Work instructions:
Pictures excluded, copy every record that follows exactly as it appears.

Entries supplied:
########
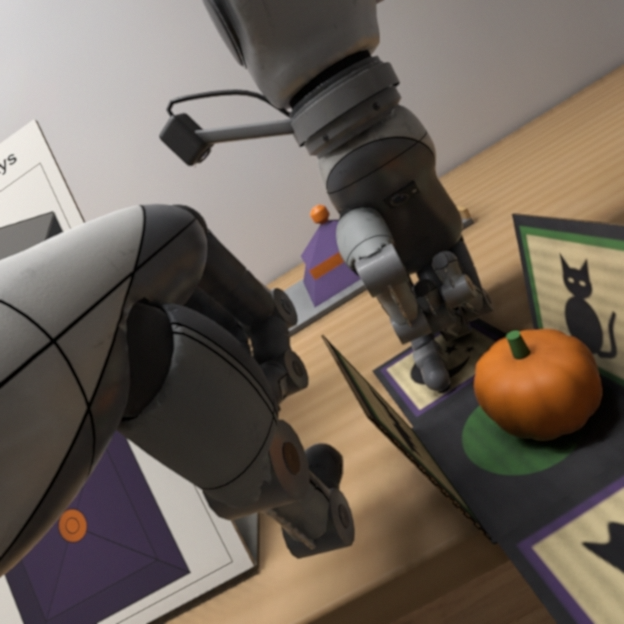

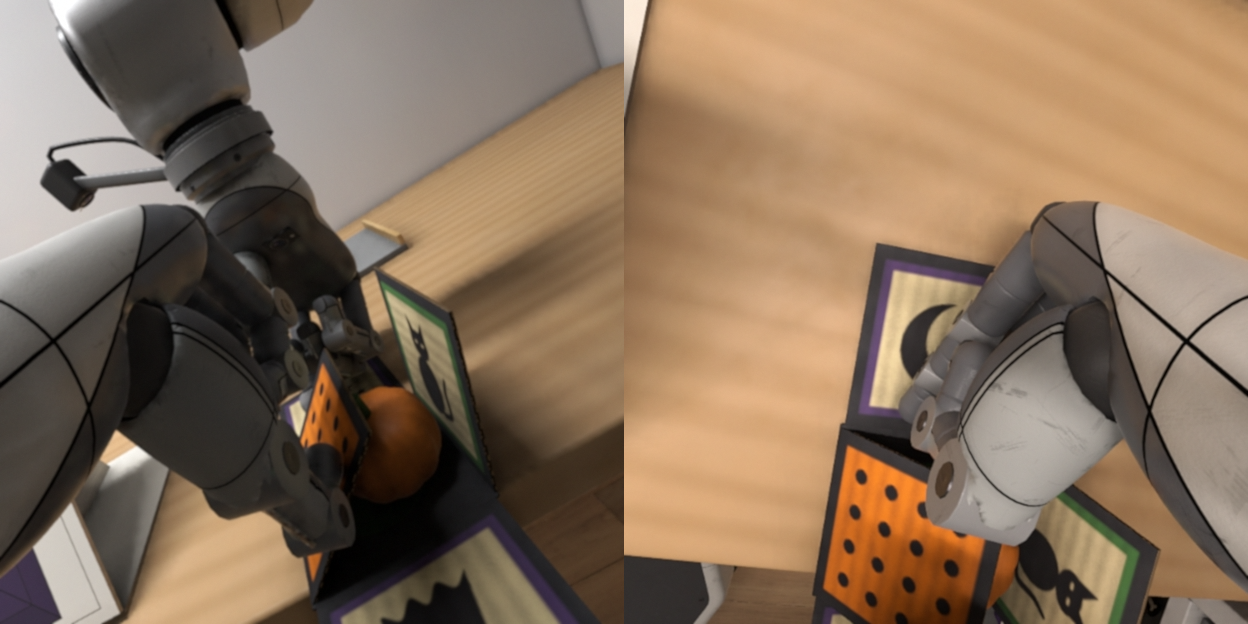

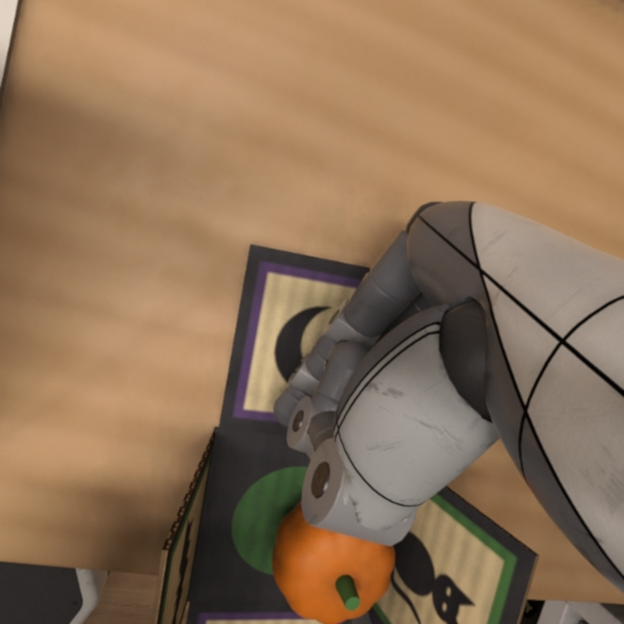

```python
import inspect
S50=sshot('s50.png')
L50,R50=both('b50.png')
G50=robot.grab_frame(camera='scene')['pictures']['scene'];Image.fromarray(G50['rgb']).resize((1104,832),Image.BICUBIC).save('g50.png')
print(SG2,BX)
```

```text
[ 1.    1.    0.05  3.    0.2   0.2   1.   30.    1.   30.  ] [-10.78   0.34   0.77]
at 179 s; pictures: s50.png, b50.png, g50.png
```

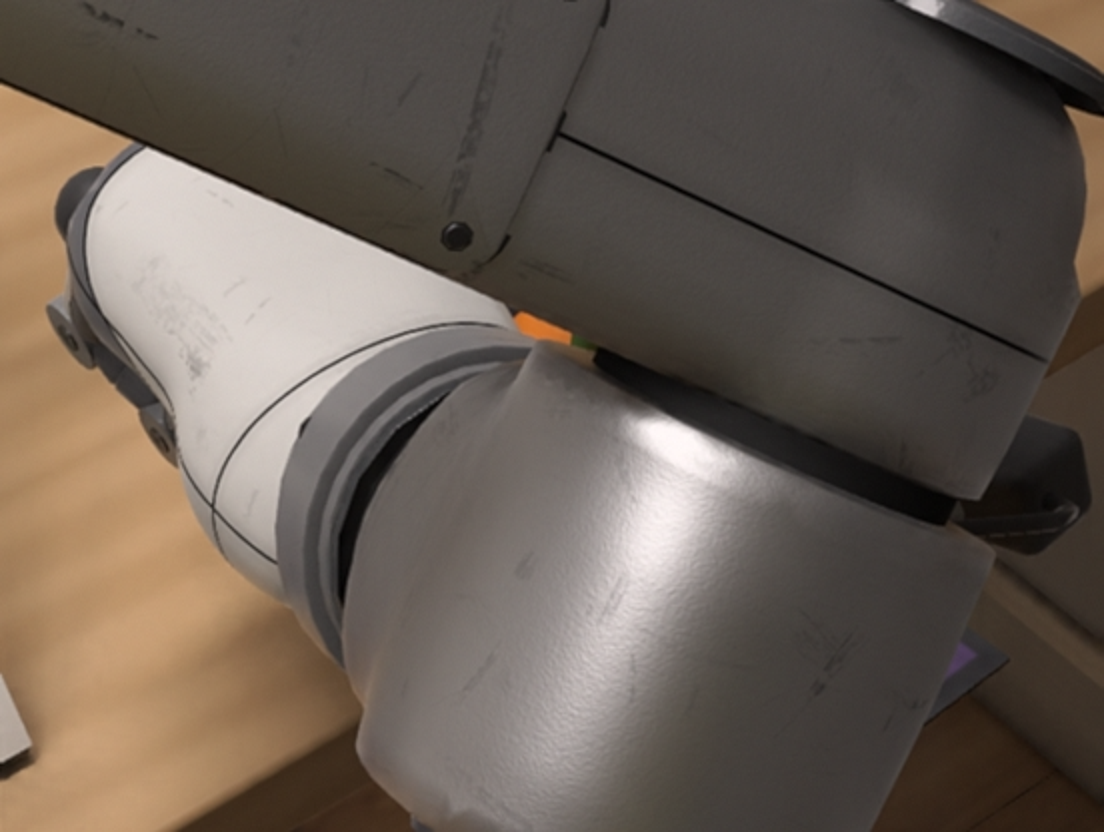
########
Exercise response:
```python
import inspect
S50=sshot('s50.png')
L50,R50=both('b50.png')
G50=robot.grab_frame(camera='scene')['pictures']['scene'];Image.fromarray(G50['rgb']).resize((1104,832),Image.BICUBIC).save('g50.png')
print(SG2,BX)
```

```text
[ 1.    1.    0.05  3.    0.2   0.2   1.   30.    1.   30.  ] [-10.78   0.34   0.77]
at 179 s; pictures: s50.png, b50.png, g50.png
```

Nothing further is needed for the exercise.